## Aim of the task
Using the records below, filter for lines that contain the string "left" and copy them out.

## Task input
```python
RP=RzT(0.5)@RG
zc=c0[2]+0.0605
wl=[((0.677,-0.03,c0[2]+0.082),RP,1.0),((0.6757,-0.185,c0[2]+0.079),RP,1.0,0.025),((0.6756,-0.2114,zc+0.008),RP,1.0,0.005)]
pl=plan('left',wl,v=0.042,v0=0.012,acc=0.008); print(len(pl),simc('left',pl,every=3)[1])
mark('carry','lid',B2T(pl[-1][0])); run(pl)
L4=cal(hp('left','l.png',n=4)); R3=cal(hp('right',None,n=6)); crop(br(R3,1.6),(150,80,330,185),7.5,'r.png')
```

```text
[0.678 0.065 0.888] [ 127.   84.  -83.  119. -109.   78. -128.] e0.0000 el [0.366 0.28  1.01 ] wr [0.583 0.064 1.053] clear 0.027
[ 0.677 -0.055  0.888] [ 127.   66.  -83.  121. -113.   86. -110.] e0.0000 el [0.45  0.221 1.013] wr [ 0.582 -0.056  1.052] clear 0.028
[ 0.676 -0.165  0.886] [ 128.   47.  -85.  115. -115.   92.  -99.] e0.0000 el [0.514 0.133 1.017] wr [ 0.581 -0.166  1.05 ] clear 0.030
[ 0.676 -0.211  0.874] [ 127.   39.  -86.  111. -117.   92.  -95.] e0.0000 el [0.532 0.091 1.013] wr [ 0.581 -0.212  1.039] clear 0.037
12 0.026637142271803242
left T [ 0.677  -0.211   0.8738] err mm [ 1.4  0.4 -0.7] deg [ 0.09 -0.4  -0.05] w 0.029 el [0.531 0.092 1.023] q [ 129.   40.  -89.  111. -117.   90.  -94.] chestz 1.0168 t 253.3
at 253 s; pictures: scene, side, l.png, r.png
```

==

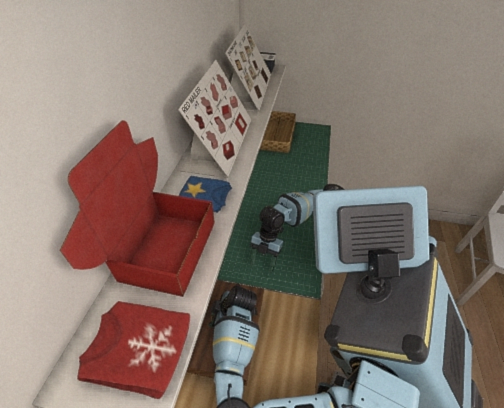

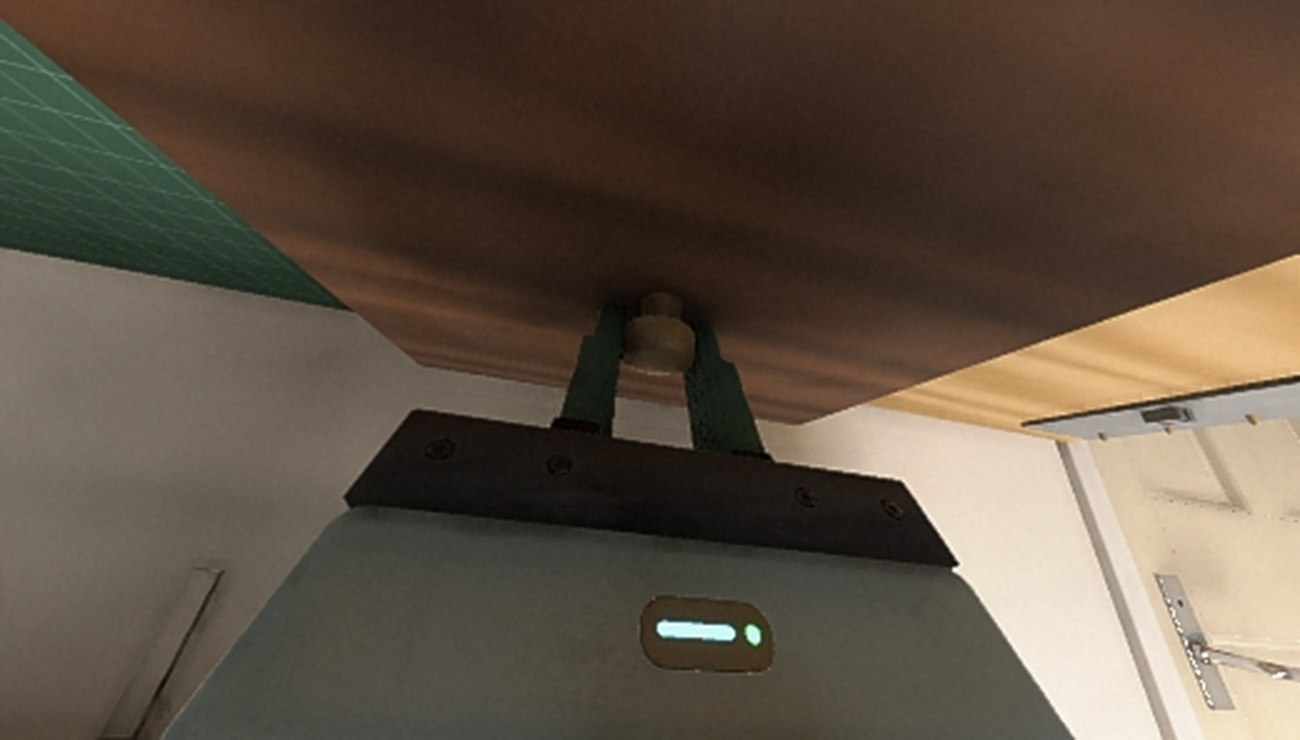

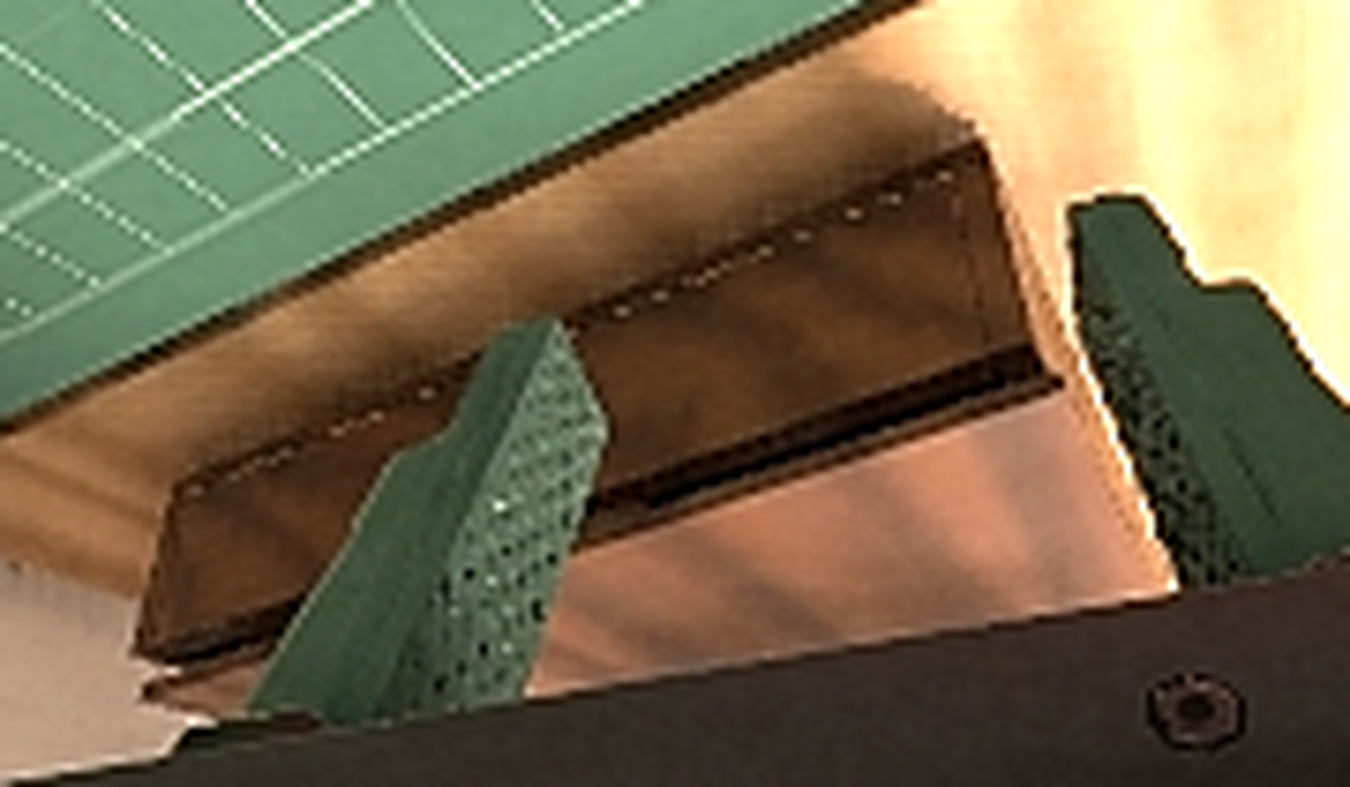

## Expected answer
pl=plan('left',wl,v=0.042,v0=0.012,acc=0.008); print(len(pl),simc('left',pl,every=3)[1])
L4=cal(hp('left','l.png',n=4)); R3=cal(hp('right',None,n=6)); crop(br(R3,1.6),(150,80,330,185),7.5,'r.png')
left T [ 0.677  -0.211   0.8738] err mm [ 1.4  0.4 -0.7] deg [ 0.09 -0.4  -0.05] w 0.029 el [0.531 0.092 1.023] q [ 129.   40.  -89.  111. -117.   90.  -94.] chestz 1.0168 t 253.3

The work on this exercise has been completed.